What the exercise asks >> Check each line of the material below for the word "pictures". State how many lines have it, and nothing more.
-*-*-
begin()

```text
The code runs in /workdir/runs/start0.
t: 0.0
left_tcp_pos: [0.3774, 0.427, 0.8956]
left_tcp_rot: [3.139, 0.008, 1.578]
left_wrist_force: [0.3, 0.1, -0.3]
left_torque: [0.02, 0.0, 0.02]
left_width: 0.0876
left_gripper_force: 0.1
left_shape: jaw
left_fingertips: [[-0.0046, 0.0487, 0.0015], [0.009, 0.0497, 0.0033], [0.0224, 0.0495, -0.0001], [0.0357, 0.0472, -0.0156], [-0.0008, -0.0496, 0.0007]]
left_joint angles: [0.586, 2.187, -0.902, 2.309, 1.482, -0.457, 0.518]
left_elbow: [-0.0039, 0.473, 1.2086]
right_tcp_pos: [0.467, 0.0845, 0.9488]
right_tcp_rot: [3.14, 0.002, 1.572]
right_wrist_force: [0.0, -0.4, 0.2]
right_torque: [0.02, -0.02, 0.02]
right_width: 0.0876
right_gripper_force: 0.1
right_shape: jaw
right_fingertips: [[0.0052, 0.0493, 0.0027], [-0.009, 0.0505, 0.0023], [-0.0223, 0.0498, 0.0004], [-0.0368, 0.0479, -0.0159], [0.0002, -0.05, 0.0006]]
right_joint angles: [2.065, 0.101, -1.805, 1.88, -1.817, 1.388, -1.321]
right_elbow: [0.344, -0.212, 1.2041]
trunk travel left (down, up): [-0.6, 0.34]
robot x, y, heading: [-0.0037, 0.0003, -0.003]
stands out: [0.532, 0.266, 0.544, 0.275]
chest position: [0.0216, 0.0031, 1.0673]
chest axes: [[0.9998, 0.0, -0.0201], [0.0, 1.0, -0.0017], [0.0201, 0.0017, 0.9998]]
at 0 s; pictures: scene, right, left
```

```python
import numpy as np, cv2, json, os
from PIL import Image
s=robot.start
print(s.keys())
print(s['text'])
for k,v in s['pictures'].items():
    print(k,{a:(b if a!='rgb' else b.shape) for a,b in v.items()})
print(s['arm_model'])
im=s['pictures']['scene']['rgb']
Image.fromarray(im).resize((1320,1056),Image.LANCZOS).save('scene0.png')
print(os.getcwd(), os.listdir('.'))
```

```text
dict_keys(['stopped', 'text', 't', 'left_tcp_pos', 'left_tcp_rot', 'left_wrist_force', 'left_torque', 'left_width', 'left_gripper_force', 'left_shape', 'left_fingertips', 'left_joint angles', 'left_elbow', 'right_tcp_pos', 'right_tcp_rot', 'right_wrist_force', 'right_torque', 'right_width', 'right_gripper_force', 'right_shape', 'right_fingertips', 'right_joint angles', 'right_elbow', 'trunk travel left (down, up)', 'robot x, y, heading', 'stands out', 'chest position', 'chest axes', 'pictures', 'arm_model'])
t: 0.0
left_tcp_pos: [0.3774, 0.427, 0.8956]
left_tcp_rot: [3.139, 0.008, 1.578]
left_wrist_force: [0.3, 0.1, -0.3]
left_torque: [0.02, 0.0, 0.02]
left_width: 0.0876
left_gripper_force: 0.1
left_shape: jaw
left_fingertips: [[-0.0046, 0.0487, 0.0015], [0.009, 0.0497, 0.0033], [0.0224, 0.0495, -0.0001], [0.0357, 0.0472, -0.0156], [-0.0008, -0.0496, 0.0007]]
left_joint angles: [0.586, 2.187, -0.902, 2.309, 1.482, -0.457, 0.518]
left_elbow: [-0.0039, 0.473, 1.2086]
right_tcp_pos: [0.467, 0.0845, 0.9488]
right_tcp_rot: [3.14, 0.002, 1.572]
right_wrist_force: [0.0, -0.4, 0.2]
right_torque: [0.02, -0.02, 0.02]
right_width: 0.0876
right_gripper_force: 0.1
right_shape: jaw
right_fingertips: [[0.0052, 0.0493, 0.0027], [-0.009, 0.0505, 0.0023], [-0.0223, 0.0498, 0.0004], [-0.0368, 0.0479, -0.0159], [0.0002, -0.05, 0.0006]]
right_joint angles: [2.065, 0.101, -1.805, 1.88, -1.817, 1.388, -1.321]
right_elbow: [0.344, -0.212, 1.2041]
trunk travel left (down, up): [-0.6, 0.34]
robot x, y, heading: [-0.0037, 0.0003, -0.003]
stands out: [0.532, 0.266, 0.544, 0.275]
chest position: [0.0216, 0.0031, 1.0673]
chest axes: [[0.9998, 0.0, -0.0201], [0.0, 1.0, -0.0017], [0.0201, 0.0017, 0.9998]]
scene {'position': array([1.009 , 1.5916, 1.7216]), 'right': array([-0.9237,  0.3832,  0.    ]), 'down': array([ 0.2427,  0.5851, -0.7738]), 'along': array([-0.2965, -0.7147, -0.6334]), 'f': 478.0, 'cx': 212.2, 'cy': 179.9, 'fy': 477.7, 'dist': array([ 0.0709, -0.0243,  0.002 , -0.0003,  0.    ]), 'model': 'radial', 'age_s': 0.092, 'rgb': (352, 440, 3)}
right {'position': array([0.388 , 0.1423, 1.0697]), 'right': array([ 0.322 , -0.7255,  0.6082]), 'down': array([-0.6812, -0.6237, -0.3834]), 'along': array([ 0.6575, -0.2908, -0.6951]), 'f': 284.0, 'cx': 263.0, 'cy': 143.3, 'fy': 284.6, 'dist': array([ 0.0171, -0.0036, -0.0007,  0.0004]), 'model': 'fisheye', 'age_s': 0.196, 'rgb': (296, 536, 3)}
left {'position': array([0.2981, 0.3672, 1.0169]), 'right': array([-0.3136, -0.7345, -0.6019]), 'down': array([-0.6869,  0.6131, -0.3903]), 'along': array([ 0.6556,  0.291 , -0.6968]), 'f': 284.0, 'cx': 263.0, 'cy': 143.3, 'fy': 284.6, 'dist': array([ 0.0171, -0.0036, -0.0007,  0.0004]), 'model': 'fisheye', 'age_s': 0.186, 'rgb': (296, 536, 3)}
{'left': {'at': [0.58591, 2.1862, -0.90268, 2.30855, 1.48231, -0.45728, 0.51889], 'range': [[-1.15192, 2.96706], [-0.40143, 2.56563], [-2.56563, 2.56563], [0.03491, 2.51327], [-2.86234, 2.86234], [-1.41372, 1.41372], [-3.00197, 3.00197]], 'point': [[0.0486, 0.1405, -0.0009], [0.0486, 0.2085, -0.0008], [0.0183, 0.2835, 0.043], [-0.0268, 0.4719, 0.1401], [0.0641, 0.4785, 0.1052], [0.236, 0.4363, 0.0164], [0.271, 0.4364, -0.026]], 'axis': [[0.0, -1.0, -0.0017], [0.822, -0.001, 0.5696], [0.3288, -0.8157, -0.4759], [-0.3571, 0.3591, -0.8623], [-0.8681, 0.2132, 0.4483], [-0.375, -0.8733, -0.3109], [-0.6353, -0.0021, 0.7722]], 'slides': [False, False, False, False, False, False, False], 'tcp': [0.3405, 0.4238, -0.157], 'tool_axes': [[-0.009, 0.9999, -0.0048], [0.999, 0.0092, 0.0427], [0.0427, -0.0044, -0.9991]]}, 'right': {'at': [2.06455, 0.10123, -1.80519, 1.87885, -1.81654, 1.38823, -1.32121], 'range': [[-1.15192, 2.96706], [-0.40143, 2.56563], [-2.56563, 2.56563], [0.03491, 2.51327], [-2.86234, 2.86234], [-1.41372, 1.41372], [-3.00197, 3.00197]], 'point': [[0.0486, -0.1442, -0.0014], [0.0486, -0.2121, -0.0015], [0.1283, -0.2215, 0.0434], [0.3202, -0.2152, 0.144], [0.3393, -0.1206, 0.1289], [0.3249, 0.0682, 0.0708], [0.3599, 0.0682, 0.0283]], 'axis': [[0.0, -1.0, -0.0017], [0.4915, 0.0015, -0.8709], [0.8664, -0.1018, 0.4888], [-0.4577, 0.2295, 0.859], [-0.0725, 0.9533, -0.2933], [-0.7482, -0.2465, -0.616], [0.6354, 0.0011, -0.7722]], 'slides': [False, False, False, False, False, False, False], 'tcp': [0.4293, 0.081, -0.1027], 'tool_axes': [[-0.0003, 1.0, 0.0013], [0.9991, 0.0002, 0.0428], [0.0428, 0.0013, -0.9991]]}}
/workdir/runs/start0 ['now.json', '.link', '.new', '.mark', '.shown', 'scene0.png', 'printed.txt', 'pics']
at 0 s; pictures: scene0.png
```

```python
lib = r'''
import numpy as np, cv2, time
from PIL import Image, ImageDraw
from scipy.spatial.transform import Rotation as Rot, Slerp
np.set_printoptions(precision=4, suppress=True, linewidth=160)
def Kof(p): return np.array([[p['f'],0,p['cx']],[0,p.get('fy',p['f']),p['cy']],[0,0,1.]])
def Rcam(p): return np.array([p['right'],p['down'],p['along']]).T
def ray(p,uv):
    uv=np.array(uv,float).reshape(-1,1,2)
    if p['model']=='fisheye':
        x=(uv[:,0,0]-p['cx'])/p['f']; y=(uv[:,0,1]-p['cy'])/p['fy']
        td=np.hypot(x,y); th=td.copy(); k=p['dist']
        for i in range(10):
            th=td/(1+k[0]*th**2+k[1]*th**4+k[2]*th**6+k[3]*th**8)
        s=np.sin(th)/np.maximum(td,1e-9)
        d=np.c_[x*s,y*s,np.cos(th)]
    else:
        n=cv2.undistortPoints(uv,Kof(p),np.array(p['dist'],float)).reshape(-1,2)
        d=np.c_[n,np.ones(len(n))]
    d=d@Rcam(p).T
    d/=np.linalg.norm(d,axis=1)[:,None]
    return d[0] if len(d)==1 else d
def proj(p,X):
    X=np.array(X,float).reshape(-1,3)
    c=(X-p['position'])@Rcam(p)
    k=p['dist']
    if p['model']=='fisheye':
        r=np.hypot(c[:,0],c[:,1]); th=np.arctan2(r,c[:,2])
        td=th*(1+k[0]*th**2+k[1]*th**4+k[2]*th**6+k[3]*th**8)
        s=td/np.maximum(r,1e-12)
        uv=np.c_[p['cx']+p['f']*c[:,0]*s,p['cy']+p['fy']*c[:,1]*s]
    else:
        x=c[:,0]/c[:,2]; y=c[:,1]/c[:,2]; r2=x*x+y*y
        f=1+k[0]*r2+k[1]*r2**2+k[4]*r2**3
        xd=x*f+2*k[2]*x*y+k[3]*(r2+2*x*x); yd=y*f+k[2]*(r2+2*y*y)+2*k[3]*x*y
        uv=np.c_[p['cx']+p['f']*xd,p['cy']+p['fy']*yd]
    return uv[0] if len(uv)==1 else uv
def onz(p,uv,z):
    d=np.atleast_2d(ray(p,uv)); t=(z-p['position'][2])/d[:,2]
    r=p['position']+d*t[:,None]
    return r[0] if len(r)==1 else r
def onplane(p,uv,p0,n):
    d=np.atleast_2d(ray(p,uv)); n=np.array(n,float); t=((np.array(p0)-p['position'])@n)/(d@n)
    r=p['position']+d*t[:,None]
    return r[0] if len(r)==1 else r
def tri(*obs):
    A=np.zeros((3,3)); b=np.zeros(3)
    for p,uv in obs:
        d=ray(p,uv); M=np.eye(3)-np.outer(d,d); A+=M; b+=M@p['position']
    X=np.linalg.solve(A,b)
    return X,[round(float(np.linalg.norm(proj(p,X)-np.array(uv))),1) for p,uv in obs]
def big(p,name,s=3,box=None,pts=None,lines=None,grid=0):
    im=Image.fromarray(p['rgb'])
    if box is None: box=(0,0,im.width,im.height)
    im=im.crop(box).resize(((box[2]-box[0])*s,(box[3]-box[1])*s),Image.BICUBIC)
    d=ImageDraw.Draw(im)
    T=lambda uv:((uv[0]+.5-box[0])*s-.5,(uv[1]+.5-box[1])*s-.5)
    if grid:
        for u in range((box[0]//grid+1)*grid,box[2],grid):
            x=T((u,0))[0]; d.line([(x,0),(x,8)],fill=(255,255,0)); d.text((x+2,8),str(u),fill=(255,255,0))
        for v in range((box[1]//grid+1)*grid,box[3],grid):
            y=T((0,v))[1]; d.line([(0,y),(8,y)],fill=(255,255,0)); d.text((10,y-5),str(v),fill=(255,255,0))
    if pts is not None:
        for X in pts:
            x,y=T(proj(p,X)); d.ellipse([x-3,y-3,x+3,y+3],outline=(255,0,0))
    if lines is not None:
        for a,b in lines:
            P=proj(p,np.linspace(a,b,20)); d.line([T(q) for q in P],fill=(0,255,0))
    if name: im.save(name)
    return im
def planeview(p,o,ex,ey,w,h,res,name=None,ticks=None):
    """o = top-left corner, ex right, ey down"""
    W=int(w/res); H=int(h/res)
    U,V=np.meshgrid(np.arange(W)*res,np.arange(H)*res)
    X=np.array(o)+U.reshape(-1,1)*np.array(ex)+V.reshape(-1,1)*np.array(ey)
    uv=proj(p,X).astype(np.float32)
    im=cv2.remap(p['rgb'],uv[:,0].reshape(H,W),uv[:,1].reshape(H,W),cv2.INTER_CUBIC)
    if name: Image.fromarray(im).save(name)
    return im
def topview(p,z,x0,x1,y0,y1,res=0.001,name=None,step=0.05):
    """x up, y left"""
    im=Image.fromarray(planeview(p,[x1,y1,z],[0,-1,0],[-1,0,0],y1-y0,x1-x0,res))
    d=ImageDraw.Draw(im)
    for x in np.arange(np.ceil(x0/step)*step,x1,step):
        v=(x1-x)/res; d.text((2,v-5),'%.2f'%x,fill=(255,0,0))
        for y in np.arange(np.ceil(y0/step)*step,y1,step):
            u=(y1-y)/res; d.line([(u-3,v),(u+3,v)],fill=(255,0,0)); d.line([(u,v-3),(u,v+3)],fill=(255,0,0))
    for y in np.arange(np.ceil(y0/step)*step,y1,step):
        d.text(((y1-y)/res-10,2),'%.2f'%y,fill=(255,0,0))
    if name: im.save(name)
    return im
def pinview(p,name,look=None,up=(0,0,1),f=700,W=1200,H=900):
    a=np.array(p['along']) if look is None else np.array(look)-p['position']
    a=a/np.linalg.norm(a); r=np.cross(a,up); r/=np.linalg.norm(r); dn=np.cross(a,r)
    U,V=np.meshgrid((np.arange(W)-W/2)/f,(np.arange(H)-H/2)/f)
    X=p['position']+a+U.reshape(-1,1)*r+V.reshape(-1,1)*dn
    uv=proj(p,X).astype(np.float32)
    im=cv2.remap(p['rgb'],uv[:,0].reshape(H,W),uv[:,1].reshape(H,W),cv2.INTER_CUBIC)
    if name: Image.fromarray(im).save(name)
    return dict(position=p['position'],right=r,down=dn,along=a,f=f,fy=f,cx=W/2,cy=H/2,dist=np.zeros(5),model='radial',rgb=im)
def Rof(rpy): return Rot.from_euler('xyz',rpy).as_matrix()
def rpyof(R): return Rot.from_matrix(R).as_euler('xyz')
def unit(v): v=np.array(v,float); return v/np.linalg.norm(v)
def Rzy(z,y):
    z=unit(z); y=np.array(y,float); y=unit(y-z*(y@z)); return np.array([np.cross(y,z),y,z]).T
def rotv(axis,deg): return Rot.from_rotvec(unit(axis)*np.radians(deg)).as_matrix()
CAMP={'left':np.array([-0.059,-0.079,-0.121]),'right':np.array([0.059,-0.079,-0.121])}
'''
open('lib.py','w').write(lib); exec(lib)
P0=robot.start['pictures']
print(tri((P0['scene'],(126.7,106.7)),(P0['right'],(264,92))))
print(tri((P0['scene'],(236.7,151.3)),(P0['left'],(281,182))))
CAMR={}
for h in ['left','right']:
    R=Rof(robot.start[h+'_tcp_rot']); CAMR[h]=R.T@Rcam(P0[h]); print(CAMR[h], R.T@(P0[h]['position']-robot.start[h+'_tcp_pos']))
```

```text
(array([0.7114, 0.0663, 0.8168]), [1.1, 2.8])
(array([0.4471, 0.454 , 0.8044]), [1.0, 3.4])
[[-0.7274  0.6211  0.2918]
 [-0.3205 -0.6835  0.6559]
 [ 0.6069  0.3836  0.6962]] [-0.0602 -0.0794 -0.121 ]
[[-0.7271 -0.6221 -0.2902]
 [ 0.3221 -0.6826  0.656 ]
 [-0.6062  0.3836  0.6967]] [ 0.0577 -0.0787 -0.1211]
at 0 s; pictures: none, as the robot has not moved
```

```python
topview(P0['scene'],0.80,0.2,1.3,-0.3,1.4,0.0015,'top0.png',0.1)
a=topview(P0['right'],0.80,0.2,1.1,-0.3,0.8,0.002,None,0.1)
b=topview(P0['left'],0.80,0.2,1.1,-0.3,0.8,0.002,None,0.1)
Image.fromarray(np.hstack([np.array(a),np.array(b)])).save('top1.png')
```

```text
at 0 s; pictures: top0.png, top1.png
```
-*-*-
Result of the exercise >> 8